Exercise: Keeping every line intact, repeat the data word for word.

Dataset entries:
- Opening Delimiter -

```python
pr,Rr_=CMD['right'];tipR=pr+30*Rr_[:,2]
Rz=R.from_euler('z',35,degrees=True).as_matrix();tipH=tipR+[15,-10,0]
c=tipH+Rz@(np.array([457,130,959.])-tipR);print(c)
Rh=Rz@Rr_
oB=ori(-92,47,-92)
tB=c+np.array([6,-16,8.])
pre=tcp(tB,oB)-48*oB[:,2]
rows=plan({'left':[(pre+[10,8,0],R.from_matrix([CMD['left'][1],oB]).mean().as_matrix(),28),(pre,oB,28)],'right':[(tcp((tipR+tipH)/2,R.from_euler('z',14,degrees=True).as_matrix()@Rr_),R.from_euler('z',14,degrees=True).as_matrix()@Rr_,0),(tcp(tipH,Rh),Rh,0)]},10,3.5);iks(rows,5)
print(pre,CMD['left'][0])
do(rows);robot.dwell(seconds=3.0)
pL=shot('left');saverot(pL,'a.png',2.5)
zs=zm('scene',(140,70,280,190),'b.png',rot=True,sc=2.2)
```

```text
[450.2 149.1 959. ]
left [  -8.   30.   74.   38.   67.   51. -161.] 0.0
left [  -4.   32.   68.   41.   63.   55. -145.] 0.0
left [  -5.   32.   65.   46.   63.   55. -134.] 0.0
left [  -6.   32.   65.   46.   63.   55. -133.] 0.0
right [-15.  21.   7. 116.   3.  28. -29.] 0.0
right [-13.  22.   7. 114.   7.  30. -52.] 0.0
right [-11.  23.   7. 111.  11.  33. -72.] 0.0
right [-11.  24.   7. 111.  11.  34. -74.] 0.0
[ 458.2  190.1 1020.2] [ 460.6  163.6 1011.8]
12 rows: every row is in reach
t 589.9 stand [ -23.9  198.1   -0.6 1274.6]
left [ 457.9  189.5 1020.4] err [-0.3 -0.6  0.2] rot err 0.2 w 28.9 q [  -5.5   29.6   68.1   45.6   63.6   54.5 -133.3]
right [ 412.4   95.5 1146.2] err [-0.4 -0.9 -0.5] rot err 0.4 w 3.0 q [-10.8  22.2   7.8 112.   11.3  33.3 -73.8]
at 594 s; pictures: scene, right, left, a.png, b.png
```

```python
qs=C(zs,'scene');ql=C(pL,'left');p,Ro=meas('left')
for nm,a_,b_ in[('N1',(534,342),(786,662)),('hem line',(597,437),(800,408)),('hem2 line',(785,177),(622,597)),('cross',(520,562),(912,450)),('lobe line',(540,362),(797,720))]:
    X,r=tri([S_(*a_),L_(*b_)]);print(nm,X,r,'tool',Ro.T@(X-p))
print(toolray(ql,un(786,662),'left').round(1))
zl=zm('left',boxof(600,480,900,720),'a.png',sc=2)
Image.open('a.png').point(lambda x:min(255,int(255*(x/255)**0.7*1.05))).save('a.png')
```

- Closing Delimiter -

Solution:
```python
pr,Rr_=CMD['right'];tipR=pr+30*Rr_[:,2]
Rz=R.from_euler('z',35,degrees=True).as_matrix();tipH=tipR+[15,-10,0]
c=tipH+Rz@(np.array([457,130,959.])-tipR);print(c)
Rh=Rz@Rr_
oB=ori(-92,47,-92)
tB=c+np.array([6,-16,8.])
pre=tcp(tB,oB)-48*oB[:,2]
rows=plan({'left':[(pre+[10,8,0],R.from_matrix([CMD['left'][1],oB]).mean().as_matrix(),28),(pre,oB,28)],'right':[(tcp((tipR+tipH)/2,R.from_euler('z',14,degrees=True).as_matrix()@Rr_),R.from_euler('z',14,degrees=True).as_matrix()@Rr_,0),(tcp(tipH,Rh),Rh,0)]},10,3.5);iks(rows,5)
print(pre,CMD['left'][0])
do(rows);robot.dwell(seconds=3.0)
pL=shot('left');saverot(pL,'a.png',2.5)
zs=zm('scene',(140,70,280,190),'b.png',rot=True,sc=2.2)
```

```text
[450.2 149.1 959. ]
left [  -8.   30.   74.   38.   67.   51. -161.] 0.0
left [  -4.   32.   68.   41.   63.   55. -145.] 0.0
left [  -5.   32.   65.   46.   63.   55. -134.] 0.0
left [  -6.   32.   65.   46.   63.   55. -133.] 0.0
right [-15.  21.   7. 116.   3.  28. -29.] 0.0
right [-13.  22.   7. 114.   7.  30. -52.] 0.0
right [-11.  23.   7. 111.  11.  33. -72.] 0.0
right [-11.  24.   7. 111.  11.  34. -74.] 0.0
[ 458.2  190.1 1020.2] [ 460.6  163.6 1011.8]
12 rows: every row is in reach
t 589.9 stand [ -23.9  198.1   -0.6 1274.6]
left [ 457.9  189.5 1020.4] err [-0.3 -0.6  0.2] rot err 0.2 w 28.9 q [  -5.5   29.6   68.1   45.6   63.6   54.5 -133.3]
right [ 412.4   95.5 1146.2] err [-0.4 -0.9 -0.5] rot err 0.4 w 3.0 q [-10.8  22.2   7.8 112.   11.3  33.3 -73.8]
at 594 s; pictures: scene, right, left, a.png, b.png
```

```python
qs=C(zs,'scene');ql=C(pL,'left');p,Ro=meas('left')
for nm,a_,b_ in[('N1',(534,342),(786,662)),('hem line',(597,437),(800,408)),('hem2 line',(785,177),(622,597)),('cross',(520,562),(912,450)),('lobe line',(540,362),(797,720))]:
    X,r=tri([S_(*a_),L_(*b_)]);print(nm,X,r,'tool',Ro.T@(X-p))
print(toolray(ql,un(786,662),'left').round(1))
zl=zm('left',boxof(600,480,900,720),'a.png',sc=2)
Image.open('a.png').point(lambda x:min(255,int(255*(x/255)**0.7*1.05))).save('a.png')
```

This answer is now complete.